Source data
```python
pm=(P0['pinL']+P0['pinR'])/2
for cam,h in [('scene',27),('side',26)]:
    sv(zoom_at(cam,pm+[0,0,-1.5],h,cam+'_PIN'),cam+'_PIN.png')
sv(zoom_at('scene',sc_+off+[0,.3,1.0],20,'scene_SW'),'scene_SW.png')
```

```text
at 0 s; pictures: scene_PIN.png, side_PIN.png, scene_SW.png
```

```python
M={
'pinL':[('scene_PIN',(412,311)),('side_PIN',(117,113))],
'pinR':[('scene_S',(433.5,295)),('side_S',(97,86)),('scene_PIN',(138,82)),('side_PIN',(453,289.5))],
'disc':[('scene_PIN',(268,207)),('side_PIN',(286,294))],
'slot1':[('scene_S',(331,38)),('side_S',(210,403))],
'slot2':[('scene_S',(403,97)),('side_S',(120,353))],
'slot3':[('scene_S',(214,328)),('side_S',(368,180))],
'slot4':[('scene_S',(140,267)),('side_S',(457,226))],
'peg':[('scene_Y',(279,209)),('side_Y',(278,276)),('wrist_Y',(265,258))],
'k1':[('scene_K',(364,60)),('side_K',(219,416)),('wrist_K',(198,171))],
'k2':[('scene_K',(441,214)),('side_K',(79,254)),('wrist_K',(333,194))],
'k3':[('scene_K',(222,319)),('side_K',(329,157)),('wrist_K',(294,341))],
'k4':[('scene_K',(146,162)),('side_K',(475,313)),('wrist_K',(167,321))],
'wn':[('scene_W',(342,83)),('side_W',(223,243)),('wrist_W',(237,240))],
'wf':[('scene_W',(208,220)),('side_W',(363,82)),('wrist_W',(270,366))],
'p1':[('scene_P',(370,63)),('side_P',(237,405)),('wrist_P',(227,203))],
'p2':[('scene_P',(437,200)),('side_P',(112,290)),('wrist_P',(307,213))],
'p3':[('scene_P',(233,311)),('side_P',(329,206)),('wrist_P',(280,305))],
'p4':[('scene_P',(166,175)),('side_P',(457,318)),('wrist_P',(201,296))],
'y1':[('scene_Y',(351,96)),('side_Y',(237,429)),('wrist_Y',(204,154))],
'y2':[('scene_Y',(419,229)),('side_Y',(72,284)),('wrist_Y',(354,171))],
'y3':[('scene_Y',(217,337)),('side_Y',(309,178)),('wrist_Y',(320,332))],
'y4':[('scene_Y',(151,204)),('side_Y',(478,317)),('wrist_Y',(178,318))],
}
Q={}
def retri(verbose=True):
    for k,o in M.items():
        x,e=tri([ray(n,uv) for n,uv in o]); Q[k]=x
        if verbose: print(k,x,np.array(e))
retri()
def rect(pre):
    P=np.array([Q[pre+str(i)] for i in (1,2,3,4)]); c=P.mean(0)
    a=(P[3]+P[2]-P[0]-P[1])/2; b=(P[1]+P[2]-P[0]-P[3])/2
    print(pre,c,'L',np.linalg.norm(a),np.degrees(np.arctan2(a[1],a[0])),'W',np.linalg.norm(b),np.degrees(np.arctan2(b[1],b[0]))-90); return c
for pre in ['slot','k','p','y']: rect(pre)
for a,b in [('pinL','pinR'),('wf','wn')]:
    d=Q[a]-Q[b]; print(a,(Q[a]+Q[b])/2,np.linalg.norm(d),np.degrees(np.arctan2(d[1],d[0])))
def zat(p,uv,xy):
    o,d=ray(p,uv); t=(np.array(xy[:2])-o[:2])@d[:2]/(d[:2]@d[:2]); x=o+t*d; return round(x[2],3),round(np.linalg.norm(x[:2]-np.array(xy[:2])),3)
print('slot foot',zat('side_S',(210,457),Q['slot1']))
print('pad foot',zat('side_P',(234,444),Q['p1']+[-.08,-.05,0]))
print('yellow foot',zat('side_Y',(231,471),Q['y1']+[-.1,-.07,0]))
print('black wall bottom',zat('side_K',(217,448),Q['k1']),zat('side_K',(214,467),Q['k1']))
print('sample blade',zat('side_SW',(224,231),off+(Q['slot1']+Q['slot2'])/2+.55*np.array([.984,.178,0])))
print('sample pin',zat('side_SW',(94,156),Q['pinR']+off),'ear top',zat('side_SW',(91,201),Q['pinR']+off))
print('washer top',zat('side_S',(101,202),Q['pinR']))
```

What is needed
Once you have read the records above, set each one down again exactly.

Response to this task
```python
pm=(P0['pinL']+P0['pinR'])/2
for cam,h in [('scene',27),('side',26)]:
    sv(zoom_at(cam,pm+[0,0,-1.5],h,cam+'_PIN'),cam+'_PIN.png')
sv(zoom_at('scene',sc_+off+[0,.3,1.0],20,'scene_SW'),'scene_SW.png')
```

```text
at 0 s; pictures: scene_PIN.png, side_PIN.png, scene_SW.png
```

```python
M={
'pinL':[('scene_PIN',(412,311)),('side_PIN',(117,113))],
'pinR':[('scene_S',(433.5,295)),('side_S',(97,86)),('scene_PIN',(138,82)),('side_PIN',(453,289.5))],
'disc':[('scene_PIN',(268,207)),('side_PIN',(286,294))],
'slot1':[('scene_S',(331,38)),('side_S',(210,403))],
'slot2':[('scene_S',(403,97)),('side_S',(120,353))],
'slot3':[('scene_S',(214,328)),('side_S',(368,180))],
'slot4':[('scene_S',(140,267)),('side_S',(457,226))],
'peg':[('scene_Y',(279,209)),('side_Y',(278,276)),('wrist_Y',(265,258))],
'k1':[('scene_K',(364,60)),('side_K',(219,416)),('wrist_K',(198,171))],
'k2':[('scene_K',(441,214)),('side_K',(79,254)),('wrist_K',(333,194))],
'k3':[('scene_K',(222,319)),('side_K',(329,157)),('wrist_K',(294,341))],
'k4':[('scene_K',(146,162)),('side_K',(475,313)),('wrist_K',(167,321))],
'wn':[('scene_W',(342,83)),('side_W',(223,243)),('wrist_W',(237,240))],
'wf':[('scene_W',(208,220)),('side_W',(363,82)),('wrist_W',(270,366))],
'p1':[('scene_P',(370,63)),('side_P',(237,405)),('wrist_P',(227,203))],
'p2':[('scene_P',(437,200)),('side_P',(112,290)),('wrist_P',(307,213))],
'p3':[('scene_P',(233,311)),('side_P',(329,206)),('wrist_P',(280,305))],
'p4':[('scene_P',(166,175)),('side_P',(457,318)),('wrist_P',(201,296))],
'y1':[('scene_Y',(351,96)),('side_Y',(237,429)),('wrist_Y',(204,154))],
'y2':[('scene_Y',(419,229)),('side_Y',(72,284)),('wrist_Y',(354,171))],
'y3':[('scene_Y',(217,337)),('side_Y',(309,178)),('wrist_Y',(320,332))],
'y4':[('scene_Y',(151,204)),('side_Y',(478,317)),('wrist_Y',(178,318))],
}
Q={}
def retri(verbose=True):
    for k,o in M.items():
        x,e=tri([ray(n,uv) for n,uv in o]); Q[k]=x
        if verbose: print(k,x,np.array(e))
retri()
def rect(pre):
    P=np.array([Q[pre+str(i)] for i in (1,2,3,4)]); c=P.mean(0)
    a=(P[3]+P[2]-P[0]-P[1])/2; b=(P[1]+P[2]-P[0]-P[3])/2
    print(pre,c,'L',np.linalg.norm(a),np.degrees(np.arctan2(a[1],a[0])),'W',np.linalg.norm(b),np.degrees(np.arctan2(b[1],b[0]))-90); return c
for pre in ['slot','k','p','y']: rect(pre)
for a,b in [('pinL','pinR'),('wf','wn')]:
    d=Q[a]-Q[b]; print(a,(Q[a]+Q[b])/2,np.linalg.norm(d),np.degrees(np.arctan2(d[1],d[0])))
def zat(p,uv,xy):
    o,d=ray(p,uv); t=(np.array(xy[:2])-o[:2])@d[:2]/(d[:2]@d[:2]); x=o+t*d; return round(x[2],3),round(np.linalg.norm(x[:2]-np.array(xy[:2])),3)
print('slot foot',zat('side_S',(210,457),Q['slot1']))
print('pad foot',zat('side_P',(234,444),Q['p1']+[-.08,-.05,0]))
print('yellow foot',zat('side_Y',(231,471),Q['y1']+[-.1,-.07,0]))
print('black wall bottom',zat('side_K',(217,448),Q['k1']),zat('side_K',(214,467),Q['k1']))
print('sample blade',zat('side_SW',(224,231),off+(Q['slot1']+Q['slot2'])/2+.55*np.array([.984,.178,0])))
print('sample pin',zat('side_SW',(94,156),Q['pinR']+off),'ear top',zat('side_SW',(91,201),Q['pinR']+off))
print('washer top',zat('side_S',(101,202),Q['pinR']))
```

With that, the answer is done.